The citizens of Bytetown, AB, could not stand that the candidates in the mayoral election campaign have been placing their electoral posters at all places at their whim. The city council has finally decided to build an electoral wall for placing the posters and introduce the following rules: 

• Every candidate can place exactly one poster on the wall. 
• All posters are of the same height equal to the height of the wall; the width of a poster can be any integer number of bytes (byte is the unit of length in Bytetown). 
• The wall is divided into segments and the width of each segment is one byte. 
• Each poster must completely cover a contiguous number of wall segments.

They have built a wall 10000000 bytes long (such that there is enough place for all candidates). When the electoral campaign was restarted, the candidates were placing their posters on the wall and their posters differed widely in width. Moreover, the candidates started placing their posters on wall segments already occupied by other posters. Everyone in Bytetown was curious whose posters will be visible (entirely or in part) on the last day before elections. 
Your task is to find the number of visible posters when all the posters are placed given the information about posters' size, their place and order of placement on the electoral wall. 

Input

The first line of input contains a number c giving the number of cases that follow. The first line of data for a single case contains number 1 <= n <= 10000. The subsequent n lines describe the posters in the order in which they were placed. The i-th line among the n lines contains two integer numbers l_i and ri which are the number of the wall segment occupied by the left end and the right end of the i-th poster, respectively. We know that for each 1 <= i <= n, 1 <= l_i <= ri <= 10000000. After the i-th poster is placed, it entirely covers all wall segments numbered l_i, l_i+1 ,... , ri.

Output

For each input data set print the number of visible posters after all the posters are placed. 

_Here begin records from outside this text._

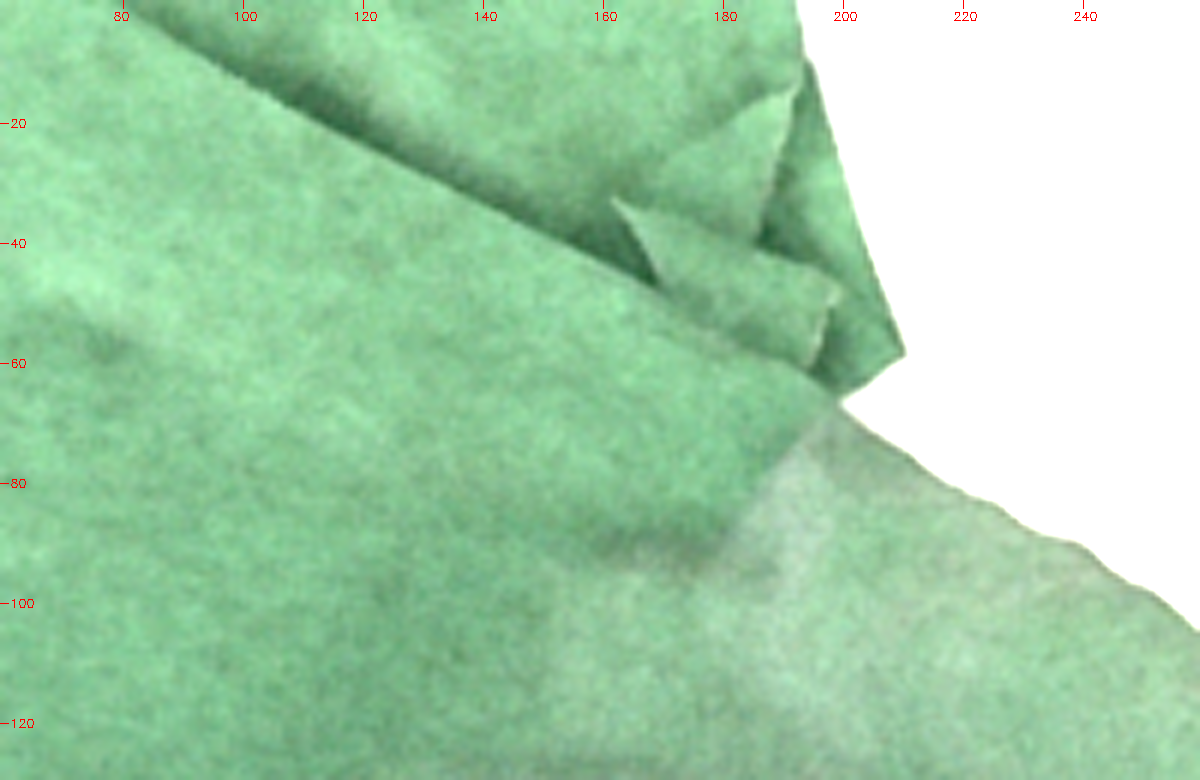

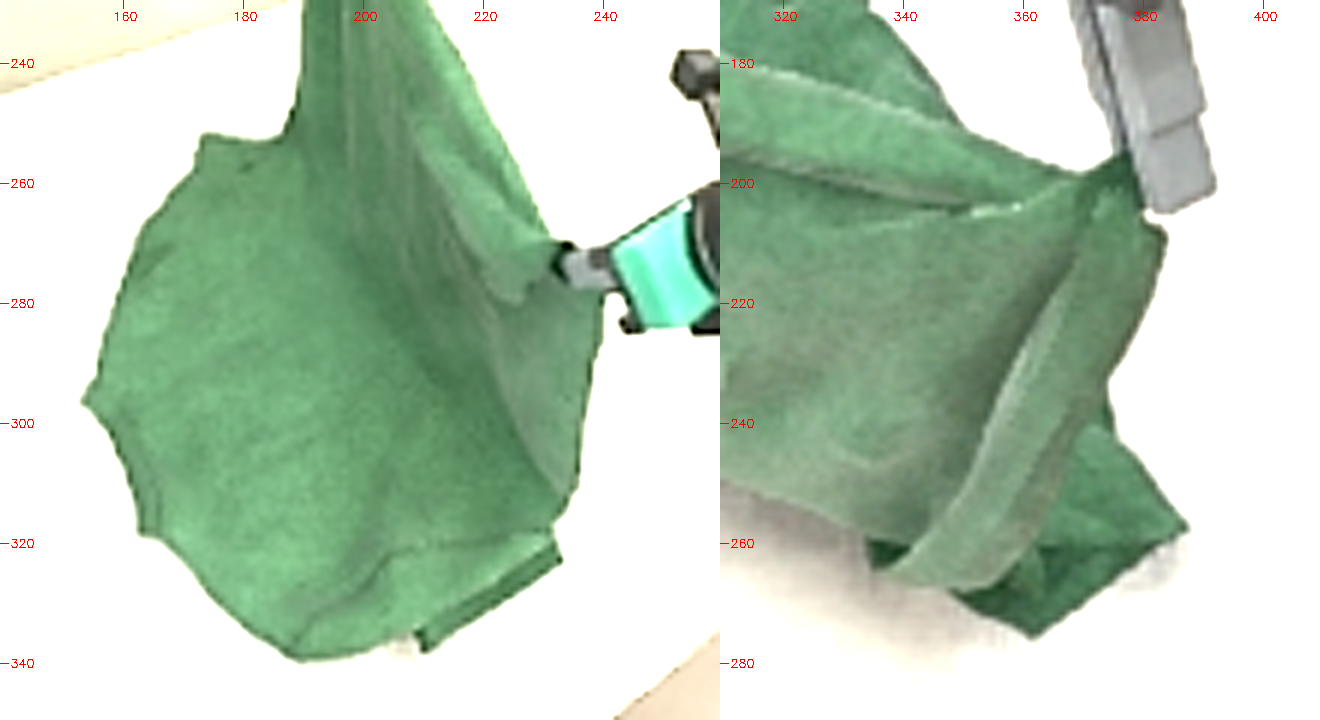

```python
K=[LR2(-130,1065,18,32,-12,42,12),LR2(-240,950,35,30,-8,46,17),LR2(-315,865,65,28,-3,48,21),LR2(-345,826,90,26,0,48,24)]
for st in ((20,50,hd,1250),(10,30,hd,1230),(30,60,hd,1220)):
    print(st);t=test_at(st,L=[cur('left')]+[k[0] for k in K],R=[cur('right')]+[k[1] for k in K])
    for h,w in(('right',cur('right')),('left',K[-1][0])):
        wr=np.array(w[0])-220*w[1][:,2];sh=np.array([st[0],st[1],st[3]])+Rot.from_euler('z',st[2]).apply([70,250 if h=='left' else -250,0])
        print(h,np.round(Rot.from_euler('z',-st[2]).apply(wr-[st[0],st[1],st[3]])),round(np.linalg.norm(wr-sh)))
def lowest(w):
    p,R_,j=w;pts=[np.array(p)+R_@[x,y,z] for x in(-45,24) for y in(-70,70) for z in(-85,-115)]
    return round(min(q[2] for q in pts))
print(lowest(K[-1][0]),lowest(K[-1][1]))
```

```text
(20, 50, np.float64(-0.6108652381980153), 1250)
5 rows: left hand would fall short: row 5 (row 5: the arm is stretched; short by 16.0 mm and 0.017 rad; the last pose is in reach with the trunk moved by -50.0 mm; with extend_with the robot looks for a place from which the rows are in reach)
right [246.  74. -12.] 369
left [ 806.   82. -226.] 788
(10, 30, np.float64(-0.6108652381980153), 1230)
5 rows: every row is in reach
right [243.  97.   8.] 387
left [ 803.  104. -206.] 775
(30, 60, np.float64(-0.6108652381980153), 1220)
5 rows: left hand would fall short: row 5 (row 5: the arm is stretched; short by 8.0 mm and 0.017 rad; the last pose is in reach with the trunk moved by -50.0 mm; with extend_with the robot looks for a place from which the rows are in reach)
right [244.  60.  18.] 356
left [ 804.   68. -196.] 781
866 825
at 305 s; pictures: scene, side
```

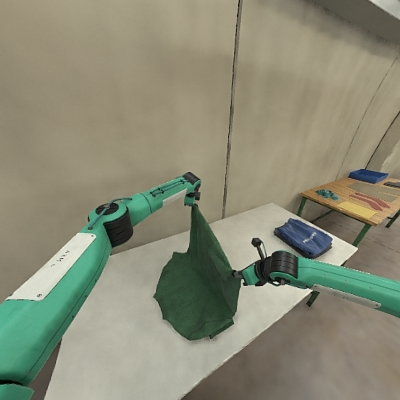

The picture below illustrates the case of the sample input. 

Sample Input

1
5
1 4
2 6
8 10
3 4
7 10

Sample Output

4

 

      题意：

      给出 T，代表有 T 组数据。每组数据给出 n（1 ~ 10000）块板，每块板都有一个左右边界 （1 ~ 10 ^ 7），新放进去的板会覆盖掉原来的板，求出最后能看见的板能有多少种。

 

      思路：

      线段树。区间更新。维护线段的覆盖颜色，这里有个问题就是这里的覆盖的编号指的是线段的编号，而不是点的编号，比如样例

      3

      1 10

      1 4

      5 10    答案是2

      3

      1 10

      1 4

      6 10   答案是3

      这样的话，离散化之后就会带来问题，离散化后同样都是 1 2 3 4，得出来的答案永远都是2，故答案错误。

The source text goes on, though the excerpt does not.